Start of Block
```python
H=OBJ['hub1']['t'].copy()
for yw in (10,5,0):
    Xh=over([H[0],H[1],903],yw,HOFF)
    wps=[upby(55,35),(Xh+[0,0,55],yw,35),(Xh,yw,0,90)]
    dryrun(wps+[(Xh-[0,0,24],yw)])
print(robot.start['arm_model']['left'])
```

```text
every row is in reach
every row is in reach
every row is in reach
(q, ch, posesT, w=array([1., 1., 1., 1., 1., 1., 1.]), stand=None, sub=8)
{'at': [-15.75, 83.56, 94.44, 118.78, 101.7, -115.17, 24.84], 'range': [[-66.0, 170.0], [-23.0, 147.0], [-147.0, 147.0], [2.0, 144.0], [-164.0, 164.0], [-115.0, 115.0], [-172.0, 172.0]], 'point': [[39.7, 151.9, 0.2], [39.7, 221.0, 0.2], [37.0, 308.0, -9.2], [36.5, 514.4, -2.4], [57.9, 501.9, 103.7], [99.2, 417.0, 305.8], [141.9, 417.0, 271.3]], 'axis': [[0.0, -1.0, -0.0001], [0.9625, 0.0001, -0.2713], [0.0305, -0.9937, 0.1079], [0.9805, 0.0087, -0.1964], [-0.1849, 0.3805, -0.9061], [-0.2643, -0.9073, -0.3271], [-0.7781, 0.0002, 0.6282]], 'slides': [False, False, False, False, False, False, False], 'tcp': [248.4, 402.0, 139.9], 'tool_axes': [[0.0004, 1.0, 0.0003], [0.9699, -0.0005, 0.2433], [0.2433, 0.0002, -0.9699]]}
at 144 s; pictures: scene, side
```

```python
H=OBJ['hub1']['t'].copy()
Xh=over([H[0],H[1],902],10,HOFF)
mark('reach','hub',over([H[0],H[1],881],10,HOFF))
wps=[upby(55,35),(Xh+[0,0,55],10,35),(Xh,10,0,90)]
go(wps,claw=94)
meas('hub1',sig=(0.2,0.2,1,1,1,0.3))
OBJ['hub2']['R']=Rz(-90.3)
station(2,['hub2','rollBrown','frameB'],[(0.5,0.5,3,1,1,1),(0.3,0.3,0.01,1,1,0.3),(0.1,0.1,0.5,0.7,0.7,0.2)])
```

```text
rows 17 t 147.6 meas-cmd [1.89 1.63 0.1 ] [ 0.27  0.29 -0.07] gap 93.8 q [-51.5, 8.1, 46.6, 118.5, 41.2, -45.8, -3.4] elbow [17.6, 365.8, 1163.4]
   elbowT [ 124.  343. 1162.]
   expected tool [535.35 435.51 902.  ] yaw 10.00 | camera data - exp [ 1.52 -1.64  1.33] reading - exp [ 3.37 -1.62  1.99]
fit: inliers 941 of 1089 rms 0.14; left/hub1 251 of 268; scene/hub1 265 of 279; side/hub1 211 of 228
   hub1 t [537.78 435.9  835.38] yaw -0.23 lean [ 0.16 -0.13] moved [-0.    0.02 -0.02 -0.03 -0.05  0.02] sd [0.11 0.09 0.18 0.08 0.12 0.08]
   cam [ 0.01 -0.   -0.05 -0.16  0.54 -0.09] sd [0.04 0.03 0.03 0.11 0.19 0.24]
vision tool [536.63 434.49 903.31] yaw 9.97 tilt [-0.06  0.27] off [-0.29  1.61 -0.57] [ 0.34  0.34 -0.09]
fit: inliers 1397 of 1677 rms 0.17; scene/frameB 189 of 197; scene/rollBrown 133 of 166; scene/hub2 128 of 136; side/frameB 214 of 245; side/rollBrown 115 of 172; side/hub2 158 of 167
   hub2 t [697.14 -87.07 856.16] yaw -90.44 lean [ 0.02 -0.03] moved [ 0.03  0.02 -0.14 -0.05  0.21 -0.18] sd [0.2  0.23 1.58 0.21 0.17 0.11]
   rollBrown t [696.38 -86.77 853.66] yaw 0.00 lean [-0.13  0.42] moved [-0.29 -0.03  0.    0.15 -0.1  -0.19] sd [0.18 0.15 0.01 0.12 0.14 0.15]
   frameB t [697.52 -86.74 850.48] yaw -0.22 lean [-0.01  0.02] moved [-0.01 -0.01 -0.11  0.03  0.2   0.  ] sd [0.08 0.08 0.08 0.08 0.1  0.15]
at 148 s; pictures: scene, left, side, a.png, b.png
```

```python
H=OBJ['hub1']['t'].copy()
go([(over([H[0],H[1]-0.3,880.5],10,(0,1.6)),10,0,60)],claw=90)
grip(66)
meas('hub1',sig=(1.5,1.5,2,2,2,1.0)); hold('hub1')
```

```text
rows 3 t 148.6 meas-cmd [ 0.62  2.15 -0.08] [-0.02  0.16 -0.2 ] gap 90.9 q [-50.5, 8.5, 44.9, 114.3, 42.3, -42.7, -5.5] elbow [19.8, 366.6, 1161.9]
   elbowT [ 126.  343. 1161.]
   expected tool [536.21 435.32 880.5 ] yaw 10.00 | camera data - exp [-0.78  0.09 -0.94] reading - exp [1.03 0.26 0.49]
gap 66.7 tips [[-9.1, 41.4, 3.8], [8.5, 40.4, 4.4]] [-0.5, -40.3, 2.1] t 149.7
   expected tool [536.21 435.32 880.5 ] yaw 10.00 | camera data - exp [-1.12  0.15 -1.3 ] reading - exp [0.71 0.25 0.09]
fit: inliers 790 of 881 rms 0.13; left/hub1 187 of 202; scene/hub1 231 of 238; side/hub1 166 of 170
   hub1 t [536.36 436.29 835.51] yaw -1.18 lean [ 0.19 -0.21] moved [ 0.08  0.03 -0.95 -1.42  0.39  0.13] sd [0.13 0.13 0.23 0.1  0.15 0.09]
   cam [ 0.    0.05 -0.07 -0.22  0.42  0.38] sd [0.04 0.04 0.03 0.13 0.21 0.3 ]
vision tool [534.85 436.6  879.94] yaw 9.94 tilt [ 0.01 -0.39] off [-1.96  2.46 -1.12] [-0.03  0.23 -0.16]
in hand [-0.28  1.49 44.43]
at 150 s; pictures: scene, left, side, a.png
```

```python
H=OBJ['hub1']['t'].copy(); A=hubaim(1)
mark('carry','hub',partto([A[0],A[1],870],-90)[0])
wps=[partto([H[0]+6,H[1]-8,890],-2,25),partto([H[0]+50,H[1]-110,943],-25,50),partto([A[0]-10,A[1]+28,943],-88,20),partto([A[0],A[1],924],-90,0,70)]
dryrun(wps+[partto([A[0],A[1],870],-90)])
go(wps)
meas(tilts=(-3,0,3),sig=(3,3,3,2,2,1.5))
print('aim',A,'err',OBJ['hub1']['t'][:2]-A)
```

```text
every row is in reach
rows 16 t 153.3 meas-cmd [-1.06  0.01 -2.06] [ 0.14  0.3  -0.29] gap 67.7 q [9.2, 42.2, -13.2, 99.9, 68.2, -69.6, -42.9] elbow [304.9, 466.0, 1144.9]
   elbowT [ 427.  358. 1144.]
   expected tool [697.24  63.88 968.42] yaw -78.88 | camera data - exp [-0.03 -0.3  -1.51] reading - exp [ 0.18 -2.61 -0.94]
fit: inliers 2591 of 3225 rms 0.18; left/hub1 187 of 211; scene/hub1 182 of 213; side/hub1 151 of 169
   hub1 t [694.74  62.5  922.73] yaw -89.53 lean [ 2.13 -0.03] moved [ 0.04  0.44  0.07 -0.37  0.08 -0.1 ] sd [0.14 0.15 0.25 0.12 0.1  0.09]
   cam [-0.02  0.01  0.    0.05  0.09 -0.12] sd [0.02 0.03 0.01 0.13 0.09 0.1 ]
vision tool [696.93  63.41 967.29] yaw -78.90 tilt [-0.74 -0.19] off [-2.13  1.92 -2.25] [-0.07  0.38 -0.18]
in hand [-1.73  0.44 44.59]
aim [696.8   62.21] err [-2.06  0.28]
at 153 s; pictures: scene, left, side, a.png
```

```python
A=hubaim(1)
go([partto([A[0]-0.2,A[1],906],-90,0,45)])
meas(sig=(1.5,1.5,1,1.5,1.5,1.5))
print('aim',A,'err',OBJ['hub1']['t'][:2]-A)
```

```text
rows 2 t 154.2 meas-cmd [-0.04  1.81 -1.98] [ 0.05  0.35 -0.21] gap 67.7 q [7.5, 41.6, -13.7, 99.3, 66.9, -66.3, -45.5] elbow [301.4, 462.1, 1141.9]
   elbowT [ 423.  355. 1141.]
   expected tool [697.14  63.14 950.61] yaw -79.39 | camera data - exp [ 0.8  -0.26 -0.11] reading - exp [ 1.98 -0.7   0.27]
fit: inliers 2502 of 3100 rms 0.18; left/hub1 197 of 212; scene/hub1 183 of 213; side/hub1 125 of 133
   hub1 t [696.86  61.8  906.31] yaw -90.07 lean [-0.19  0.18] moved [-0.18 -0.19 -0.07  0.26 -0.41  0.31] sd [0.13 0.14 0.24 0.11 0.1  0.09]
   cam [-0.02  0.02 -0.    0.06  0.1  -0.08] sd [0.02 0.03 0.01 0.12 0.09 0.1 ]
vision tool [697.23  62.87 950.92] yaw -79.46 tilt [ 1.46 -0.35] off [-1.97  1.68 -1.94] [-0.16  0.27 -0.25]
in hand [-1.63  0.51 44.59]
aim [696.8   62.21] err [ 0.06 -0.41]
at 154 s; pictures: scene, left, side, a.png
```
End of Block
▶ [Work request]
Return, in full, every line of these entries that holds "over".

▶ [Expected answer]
    Xh=over([H[0],H[1],903],yw,HOFF)
Xh=over([H[0],H[1],902],10,HOFF)
mark('reach','hub',over([H[0],H[1],881],10,HOFF))
go([(over([H[0],H[1]-0.3,880.5],10,(0,1.6)),10,0,60)],claw=90)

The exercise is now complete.